As they emerged from the hospital to the taxi, Mary heard Bill’s sharp intake of breath and his hand went involuntarily to his face to shield his eyes from the bright winter sunshine. Mary waited until they were both strapped in and the taxi was moving before she extracted a pair of dark glasses from her handbag and handed them to Bill.
‘Here, put these on, then the sun won’t hurt your eyes.’
He took them from her and began fumbling to take off his normal glasses.
‘It might stop them hurting but I won’t be able to see a thing, not even with my good eye, without my glasses.’
‘Keep your glasses on. These are supposed to go over them. Try.’
Bill did as she instructed. ‘That’s better!’ he exclaimed when he had fixed them into place. ‘You’ve no idea how that sun hurt my eyes.’
‘No, but I know how it used to affect Sam. That’s why I brought those dark glasses along with me.’

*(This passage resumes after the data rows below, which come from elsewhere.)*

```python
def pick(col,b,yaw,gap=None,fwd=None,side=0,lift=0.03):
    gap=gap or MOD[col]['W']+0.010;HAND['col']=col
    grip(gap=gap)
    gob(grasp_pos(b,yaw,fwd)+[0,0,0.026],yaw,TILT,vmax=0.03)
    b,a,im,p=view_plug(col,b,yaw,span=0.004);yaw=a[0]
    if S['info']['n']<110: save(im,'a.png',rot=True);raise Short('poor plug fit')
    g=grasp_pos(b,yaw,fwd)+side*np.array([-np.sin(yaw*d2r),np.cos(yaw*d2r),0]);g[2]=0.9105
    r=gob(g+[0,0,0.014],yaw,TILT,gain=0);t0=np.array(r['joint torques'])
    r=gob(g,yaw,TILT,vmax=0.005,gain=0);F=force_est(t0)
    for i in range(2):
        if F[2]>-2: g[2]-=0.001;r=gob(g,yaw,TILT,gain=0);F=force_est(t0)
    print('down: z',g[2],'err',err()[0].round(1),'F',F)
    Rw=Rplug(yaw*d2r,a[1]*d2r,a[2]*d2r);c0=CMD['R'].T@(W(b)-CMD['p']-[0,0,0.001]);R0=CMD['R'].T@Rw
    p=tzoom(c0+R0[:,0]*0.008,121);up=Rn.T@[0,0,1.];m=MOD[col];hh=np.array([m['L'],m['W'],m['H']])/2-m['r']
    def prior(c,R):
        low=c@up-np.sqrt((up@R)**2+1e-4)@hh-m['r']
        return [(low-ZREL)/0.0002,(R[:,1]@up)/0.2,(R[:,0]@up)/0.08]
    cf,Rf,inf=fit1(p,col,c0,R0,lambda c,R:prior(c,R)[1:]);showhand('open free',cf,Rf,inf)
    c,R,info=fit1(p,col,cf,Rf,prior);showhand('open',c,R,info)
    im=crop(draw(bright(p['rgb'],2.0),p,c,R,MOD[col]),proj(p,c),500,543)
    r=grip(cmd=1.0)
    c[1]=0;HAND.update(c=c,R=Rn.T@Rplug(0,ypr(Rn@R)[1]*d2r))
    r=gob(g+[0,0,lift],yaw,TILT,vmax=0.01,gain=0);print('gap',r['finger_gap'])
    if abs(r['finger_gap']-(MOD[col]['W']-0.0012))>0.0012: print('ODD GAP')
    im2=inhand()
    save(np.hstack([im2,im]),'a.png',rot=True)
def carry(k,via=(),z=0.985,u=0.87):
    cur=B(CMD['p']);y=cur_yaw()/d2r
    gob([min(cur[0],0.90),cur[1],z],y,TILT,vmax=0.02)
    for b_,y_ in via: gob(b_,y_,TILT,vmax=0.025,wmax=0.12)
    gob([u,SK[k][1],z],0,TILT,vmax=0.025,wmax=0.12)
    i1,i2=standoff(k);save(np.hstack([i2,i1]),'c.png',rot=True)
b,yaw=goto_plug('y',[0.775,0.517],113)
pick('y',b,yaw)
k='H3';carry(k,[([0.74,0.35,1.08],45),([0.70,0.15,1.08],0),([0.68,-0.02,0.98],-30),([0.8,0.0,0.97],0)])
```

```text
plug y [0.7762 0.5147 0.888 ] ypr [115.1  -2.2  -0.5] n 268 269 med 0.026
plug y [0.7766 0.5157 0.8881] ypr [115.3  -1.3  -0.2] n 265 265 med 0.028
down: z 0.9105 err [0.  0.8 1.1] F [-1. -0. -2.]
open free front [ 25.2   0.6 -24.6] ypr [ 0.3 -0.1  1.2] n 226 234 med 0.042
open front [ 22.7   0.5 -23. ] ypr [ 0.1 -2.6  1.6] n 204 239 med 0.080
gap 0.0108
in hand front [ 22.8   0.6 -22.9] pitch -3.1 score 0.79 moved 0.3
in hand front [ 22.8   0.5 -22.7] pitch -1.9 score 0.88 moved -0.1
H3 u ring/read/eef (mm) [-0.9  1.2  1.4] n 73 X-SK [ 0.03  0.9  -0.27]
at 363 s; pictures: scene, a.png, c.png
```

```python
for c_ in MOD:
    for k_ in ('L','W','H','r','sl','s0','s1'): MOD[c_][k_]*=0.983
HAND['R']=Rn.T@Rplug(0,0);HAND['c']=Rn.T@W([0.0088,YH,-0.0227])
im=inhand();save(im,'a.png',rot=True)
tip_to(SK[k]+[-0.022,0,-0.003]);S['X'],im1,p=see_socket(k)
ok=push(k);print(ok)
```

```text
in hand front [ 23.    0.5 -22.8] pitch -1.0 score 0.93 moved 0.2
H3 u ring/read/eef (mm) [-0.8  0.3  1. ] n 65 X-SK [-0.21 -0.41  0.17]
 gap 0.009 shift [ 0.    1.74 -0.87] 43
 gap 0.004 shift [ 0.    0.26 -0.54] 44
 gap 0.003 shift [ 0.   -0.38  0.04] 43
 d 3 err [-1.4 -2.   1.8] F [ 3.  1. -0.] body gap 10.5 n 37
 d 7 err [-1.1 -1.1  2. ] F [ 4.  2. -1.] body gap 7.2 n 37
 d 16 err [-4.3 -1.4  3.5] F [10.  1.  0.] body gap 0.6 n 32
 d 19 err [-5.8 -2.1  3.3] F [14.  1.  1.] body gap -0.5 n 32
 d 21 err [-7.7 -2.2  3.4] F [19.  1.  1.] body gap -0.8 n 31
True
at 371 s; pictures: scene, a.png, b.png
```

Mary saw Bill home and, for the very first time, went into his house with him.
‘You go and sit in your most comfortable chair and I’ll make you a drink,’ she offered.
He didn’t argue. She went into his kitchen, surprised at how Spartan it was and how tidy it was. Everything seemed to be in its allotted place. She filled the kettle and switched it on and while it was boiling she reached down for three cups: one each for them for their tea and one to make soup in before she left. She had brought a packet of soup with her and she felt that would sustain him and even help him to sleep for an hour or so, after she went home.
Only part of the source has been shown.